Pour mieux cerner les bénéfices, voici les principaux atouts du Zero Trust :
- Accès au moindre privilège : l’accès s’ajuste au strict nécessaire, et les droits sont régulièrement réévalués selon le contexte opérationnel.
- Surveillance continue : l’analyse comportementale en temps réel permet de détecter une anomalie et de réagir immédiatement, avant qu’un incident ne prenne de l’ampleur.
- Microsegmentation : le réseau, fragmenté en sous-ensembles étanches, empêche tout déplacement latéral d’un acteur malveillant.
- Audit et analytique : chaque action, chaque accès laisse une trace, facilitant la détection des signaux faibles et la conformité avec les exigences réglementaires telles que l’ISO 27001 ou le RGPD.
Les solutions de sécurité récentes intègrent ces piliers. Supervision centralisée avec un SIEM, protection des données avec un DLP, gouvernance des accès cloud via un CASB, ou encore détection proactive grâce à l’analytique avancée : chaque brique renforce la posture globale. Mais il ne s’agit plus seulement d’outils : la transformation touche aussi l’organisation. Les équipes IT, sécurité, réseaux et identité doivent désormais coopérer au quotidien. L’enjeu va bien au-delà du périmètre technique : il s’agit de protéger l’ensemble des ressources, utilisateurs, applications, données et environnements cloud, où qu’ils se trouvent.
Mettre en place Zero Trust en entreprise : conseils pratiques et étapes essentielles
L’époque des frontières réseau dessinées au cordeau est révolue : adopter Zero Trust implique de repenser toute la chaîne de sécurité. Ce changement se structure en plusieurs étapes.
Première étape : recenser précisément l’ensemble des utilisateurs, appareils, applications et données à sécuriser. Cette cartographie constitue la base pour définir qui a vraiment besoin d’accéder à quoi, et dans quelles conditions.
Ensuite, le déploiement d’une solution ZTNA (Zero Trust Network Access) marque un tournant. Ce type de solution contrôle minutieusement chaque accès aux ressources, remplaçant peu à peu les VPN classiques. La surveillance s’intensifie, confiée à des outils de SIEM et d’analytique capables de détecter toute anomalie en temps réel. Pour protéger les données, un ZTDP (Zero Trust Data Protection) encadre la circulation, l’utilisation et la sortie des informations sensibles.
Du côté des éditeurs, des acteurs comme Netskope (ZTNA Next, ZTDP, NG SWG) ou Zscaler (Zero Trust Exchange) proposent des plateformes unifiées.

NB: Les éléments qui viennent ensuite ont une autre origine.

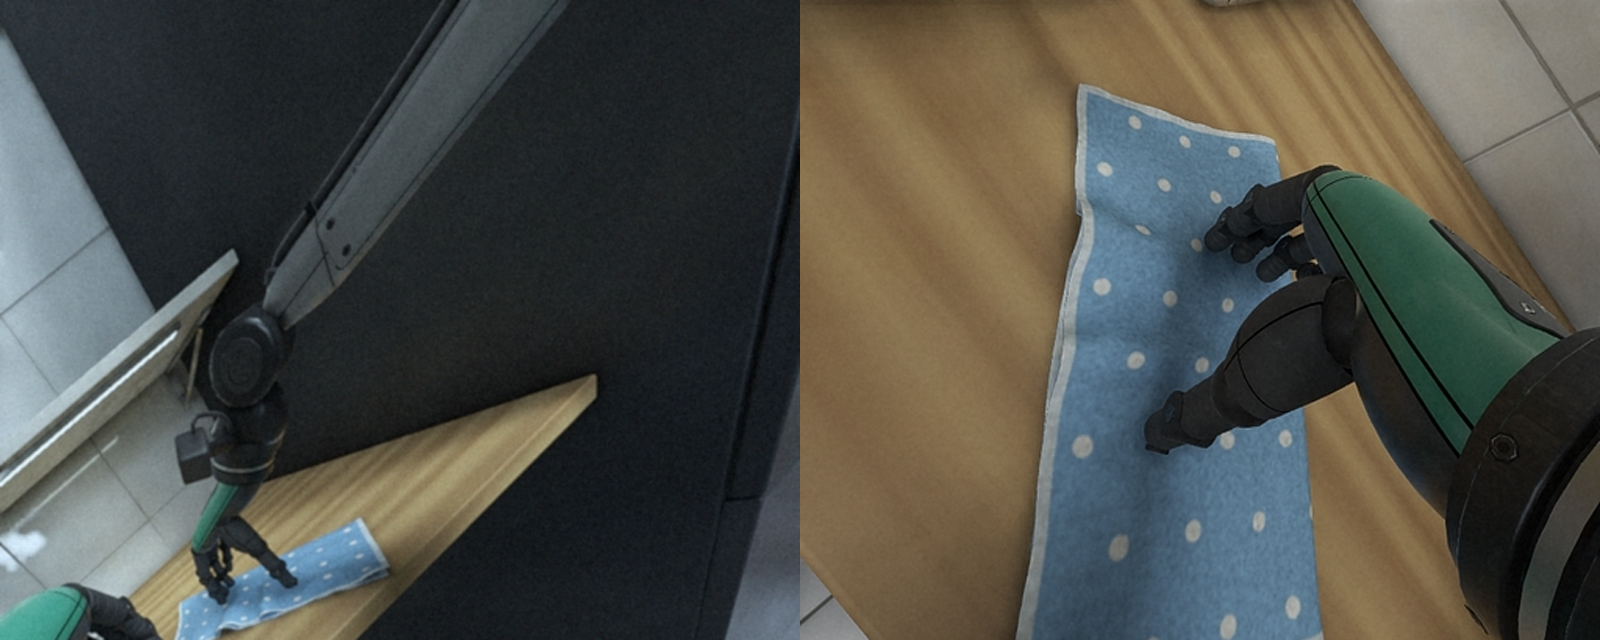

Elles assurent la connexion des utilisateurs, terminaux et applications, sans passer par un VPN, tout en garantissant la microsegmentation et une adaptation dynamique des politiques d’accès. La couche SSE (Security Service Edge), composante du SASE, regroupe ces fonctions et s’étend aussi bien sur site qu’en cloud.
La gouvernance reste un point clé : il est indispensable d’impliquer les responsables métiers et la DSI pour ajuster les politiques d’accès au fil des évolutions. L’audit régulier, la formation des collaborateurs et le suivi des indicateurs de sécurité assurent l’efficacité et la cohérence de la démarche Zero Trust.
La sécurité informatique ne se joue plus derrière des remparts. Elle s’invente au quotidien, au rythme changeant des usages, prête à déjouer les attaques les plus sophistiquées. Les règles du jeu ont changé : la confiance ne se donne plus, elle se vérifie.